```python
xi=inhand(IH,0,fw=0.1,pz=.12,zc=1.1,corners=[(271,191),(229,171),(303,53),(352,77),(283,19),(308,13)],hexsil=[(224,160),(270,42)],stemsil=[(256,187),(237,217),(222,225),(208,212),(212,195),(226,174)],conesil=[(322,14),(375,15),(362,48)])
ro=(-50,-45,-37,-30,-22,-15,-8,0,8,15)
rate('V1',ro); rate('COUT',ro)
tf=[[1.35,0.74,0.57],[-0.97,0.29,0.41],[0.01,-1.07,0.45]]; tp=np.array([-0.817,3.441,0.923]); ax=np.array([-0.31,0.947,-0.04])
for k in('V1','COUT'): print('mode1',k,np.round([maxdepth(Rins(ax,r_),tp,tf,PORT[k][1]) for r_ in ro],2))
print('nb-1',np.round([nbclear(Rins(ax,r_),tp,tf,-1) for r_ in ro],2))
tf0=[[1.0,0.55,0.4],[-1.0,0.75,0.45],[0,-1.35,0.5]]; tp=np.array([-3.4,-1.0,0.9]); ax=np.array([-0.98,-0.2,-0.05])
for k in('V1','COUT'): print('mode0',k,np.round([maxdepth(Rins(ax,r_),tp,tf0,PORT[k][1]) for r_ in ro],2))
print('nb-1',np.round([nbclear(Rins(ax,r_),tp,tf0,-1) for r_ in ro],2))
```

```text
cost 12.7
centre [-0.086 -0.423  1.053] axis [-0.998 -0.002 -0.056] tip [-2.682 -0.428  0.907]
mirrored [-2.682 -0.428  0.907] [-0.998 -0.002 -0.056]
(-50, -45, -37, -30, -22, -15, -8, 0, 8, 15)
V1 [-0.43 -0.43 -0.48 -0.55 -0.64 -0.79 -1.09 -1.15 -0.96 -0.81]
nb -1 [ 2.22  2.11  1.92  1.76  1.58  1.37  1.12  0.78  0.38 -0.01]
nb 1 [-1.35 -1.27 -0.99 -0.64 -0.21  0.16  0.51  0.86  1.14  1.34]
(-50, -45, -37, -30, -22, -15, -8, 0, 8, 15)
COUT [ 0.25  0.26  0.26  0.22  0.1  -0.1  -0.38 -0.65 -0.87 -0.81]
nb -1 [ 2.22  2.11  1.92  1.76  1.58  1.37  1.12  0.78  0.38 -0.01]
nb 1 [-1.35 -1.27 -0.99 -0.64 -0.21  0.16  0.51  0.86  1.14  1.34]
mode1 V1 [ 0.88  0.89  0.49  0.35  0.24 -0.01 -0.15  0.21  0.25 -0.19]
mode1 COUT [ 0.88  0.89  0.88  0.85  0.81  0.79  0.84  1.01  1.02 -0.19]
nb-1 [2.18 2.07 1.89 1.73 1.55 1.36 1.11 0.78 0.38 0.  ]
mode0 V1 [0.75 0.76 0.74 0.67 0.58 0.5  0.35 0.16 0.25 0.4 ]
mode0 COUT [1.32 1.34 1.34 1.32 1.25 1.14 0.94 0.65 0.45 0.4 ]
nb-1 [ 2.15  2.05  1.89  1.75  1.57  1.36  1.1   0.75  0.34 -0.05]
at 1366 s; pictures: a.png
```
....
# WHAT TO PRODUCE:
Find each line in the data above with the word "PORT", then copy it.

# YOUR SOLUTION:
for k in('V1','COUT'): print('mode1',k,np.round([maxdepth(Rins(ax,r_),tp,tf,PORT[k][1]) for r_ in ro],2))
for k in('V1','COUT'): print('mode0',k,np.round([maxdepth(Rins(ax,r_),tp,tf0,PORT[k][1]) for r_ in ro],2))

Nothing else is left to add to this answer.